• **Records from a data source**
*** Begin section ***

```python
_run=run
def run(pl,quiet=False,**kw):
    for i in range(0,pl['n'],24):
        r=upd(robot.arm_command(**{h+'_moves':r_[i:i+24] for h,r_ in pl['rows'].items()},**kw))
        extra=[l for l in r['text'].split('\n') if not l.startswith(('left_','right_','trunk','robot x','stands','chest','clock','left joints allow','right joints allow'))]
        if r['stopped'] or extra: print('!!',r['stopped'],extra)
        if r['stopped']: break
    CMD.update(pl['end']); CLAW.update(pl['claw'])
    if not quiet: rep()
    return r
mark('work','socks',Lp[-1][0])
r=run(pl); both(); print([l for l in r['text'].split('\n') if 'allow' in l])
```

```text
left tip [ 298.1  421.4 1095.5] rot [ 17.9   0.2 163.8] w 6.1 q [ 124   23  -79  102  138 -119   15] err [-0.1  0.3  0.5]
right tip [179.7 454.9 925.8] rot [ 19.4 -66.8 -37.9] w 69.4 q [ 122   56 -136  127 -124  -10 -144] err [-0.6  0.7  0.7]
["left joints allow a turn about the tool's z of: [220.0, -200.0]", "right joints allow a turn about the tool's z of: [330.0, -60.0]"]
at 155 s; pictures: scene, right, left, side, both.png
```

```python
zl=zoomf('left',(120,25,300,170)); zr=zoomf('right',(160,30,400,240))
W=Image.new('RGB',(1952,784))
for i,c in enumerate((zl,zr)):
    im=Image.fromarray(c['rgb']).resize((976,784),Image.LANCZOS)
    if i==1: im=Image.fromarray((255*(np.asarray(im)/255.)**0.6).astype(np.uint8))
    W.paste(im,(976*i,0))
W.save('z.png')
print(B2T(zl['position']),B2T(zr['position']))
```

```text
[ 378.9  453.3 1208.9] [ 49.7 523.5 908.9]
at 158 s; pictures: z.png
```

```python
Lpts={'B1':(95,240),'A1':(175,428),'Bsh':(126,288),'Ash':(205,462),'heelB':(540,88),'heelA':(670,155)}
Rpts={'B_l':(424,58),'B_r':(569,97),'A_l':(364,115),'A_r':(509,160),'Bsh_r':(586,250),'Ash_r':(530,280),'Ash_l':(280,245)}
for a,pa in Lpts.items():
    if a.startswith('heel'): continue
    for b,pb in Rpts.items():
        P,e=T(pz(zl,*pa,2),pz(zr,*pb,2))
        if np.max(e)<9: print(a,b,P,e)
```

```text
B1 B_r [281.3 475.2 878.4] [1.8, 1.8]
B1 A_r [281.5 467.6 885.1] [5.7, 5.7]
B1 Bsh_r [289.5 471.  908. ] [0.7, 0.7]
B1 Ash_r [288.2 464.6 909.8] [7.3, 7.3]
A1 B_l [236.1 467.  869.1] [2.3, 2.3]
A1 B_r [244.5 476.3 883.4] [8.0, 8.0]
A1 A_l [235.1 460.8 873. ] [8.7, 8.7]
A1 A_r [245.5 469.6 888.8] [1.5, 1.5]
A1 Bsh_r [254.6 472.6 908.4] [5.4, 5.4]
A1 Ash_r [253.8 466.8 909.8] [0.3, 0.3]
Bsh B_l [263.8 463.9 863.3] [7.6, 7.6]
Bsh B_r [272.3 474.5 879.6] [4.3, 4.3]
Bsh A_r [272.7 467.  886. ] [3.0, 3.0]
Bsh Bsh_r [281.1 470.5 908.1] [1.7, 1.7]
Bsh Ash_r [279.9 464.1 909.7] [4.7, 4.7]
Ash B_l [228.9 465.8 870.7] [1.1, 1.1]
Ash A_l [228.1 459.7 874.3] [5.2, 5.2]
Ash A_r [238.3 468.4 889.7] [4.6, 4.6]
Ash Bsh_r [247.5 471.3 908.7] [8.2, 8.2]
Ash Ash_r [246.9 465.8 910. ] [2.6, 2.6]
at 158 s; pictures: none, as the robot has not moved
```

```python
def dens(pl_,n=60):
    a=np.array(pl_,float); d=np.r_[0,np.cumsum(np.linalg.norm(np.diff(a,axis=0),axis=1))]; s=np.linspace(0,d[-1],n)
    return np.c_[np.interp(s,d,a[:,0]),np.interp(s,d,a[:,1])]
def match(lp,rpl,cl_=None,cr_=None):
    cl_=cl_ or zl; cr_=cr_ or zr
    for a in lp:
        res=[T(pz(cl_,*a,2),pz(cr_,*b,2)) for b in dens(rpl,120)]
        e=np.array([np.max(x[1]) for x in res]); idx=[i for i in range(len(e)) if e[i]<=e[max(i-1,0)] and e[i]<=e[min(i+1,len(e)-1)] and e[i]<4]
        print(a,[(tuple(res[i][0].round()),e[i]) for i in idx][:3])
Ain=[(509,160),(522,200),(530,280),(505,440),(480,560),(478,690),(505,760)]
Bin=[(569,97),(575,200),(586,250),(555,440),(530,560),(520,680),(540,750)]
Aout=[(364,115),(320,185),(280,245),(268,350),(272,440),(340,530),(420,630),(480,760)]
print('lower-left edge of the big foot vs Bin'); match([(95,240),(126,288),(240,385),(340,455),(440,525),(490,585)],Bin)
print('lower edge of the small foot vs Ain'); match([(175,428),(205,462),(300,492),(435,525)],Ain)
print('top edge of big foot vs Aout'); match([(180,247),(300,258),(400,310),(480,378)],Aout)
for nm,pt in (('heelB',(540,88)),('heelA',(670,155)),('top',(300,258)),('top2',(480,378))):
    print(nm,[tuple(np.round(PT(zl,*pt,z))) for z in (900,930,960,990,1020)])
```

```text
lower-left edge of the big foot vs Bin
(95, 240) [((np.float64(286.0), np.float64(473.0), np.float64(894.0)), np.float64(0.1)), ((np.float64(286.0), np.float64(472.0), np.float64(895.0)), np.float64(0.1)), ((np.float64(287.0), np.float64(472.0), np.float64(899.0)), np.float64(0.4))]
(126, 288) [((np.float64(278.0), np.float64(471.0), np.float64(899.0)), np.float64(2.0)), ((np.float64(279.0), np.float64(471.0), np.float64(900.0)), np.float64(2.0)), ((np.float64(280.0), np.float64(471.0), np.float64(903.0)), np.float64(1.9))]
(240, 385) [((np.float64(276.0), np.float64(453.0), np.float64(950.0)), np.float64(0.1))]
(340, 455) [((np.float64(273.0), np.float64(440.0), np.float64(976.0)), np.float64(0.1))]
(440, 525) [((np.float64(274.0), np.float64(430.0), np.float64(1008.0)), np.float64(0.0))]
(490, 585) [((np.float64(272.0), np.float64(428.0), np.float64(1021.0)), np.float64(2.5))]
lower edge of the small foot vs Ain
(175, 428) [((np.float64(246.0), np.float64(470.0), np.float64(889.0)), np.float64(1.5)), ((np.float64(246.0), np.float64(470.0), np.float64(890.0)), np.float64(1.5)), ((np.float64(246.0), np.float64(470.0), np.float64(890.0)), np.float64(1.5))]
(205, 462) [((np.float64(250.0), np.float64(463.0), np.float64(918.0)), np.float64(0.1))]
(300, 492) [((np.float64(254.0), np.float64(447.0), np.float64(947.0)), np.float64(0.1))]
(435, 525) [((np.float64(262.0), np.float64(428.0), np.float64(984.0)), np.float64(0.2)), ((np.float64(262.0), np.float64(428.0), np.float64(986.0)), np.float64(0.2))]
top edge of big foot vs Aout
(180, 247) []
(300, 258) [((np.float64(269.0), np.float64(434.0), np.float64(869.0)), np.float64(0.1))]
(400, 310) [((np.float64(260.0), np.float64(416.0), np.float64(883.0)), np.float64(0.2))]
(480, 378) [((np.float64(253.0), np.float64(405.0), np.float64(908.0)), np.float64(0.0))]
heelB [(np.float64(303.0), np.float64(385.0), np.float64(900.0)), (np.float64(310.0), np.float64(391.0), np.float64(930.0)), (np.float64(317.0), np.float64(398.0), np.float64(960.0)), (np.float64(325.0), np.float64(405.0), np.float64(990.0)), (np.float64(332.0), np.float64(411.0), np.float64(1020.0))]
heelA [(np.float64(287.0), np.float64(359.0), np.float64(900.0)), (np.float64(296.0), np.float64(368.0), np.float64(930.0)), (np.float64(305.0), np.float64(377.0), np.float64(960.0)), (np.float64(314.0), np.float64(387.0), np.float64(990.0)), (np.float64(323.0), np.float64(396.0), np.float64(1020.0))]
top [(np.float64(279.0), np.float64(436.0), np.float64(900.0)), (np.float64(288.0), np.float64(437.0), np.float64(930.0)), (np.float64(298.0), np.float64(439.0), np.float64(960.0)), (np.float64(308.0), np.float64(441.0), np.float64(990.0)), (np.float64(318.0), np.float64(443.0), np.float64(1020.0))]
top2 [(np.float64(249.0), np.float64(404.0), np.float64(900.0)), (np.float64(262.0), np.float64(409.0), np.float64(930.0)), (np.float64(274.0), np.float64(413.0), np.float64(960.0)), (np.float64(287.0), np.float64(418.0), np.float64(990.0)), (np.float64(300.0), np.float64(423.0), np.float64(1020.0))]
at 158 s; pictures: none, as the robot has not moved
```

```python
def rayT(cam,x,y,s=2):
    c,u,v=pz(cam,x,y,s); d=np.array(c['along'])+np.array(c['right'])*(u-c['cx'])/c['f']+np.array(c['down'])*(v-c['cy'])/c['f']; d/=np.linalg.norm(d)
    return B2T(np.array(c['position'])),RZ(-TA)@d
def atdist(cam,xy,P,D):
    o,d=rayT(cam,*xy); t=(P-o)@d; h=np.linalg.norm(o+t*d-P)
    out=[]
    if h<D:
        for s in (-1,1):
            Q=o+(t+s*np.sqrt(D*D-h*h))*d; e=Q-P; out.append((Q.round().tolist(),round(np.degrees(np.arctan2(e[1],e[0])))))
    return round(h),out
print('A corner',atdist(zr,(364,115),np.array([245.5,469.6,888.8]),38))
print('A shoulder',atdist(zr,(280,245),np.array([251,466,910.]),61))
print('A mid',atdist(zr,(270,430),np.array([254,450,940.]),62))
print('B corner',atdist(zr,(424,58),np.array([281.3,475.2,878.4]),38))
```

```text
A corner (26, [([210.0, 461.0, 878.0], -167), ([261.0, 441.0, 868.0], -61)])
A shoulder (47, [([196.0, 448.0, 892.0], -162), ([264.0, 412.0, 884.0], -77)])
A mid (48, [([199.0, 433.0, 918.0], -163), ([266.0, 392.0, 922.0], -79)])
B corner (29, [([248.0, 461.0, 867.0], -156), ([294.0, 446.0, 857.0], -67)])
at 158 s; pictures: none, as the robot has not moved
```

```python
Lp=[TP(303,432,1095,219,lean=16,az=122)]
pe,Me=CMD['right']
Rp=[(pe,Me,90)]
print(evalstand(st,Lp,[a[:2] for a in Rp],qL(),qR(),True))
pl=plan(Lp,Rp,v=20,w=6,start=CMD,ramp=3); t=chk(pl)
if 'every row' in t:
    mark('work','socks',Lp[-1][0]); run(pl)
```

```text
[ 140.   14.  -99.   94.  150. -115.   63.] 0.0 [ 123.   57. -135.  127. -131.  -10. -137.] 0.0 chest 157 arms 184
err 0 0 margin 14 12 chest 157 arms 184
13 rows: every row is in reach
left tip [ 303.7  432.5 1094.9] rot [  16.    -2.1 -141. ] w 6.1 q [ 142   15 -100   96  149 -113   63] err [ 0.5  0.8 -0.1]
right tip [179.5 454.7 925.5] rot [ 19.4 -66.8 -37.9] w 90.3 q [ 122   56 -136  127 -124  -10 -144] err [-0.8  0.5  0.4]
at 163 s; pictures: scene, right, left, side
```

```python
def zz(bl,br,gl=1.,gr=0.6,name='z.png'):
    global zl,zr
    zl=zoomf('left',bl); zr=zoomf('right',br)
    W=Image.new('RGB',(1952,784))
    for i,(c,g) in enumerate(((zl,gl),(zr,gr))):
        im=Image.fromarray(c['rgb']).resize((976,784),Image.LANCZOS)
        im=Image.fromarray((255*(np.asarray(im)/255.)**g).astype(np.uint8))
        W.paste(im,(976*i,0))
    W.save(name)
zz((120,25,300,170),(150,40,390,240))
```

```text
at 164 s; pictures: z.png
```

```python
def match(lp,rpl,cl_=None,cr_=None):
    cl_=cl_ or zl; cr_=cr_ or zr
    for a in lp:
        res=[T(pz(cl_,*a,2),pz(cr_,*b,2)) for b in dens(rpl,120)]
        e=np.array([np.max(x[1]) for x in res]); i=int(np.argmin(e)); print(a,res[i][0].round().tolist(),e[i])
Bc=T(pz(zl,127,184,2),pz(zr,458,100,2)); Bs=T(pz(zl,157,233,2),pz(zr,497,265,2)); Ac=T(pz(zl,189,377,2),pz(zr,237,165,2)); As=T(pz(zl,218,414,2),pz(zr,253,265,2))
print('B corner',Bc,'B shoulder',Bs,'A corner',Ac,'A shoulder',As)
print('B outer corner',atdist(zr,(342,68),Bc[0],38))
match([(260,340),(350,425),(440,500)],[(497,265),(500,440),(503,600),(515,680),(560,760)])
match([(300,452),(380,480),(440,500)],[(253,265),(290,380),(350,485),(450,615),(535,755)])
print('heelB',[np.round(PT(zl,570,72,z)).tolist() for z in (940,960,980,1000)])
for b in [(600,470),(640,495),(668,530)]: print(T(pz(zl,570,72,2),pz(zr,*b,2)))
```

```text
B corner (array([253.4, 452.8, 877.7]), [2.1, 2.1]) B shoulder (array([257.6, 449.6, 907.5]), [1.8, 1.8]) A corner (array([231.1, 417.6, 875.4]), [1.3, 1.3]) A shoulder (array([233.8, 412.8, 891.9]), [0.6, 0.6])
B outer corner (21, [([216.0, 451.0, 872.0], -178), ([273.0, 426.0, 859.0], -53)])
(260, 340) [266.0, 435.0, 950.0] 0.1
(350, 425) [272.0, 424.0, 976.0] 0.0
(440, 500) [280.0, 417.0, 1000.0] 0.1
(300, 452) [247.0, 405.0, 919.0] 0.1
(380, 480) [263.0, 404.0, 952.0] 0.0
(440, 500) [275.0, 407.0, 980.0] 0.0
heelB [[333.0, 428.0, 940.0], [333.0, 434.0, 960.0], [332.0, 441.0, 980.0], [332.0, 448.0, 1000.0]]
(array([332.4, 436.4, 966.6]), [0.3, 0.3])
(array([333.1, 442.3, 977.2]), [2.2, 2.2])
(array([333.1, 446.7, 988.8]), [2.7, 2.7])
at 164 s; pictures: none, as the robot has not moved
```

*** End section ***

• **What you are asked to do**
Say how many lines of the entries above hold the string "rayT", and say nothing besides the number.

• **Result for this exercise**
2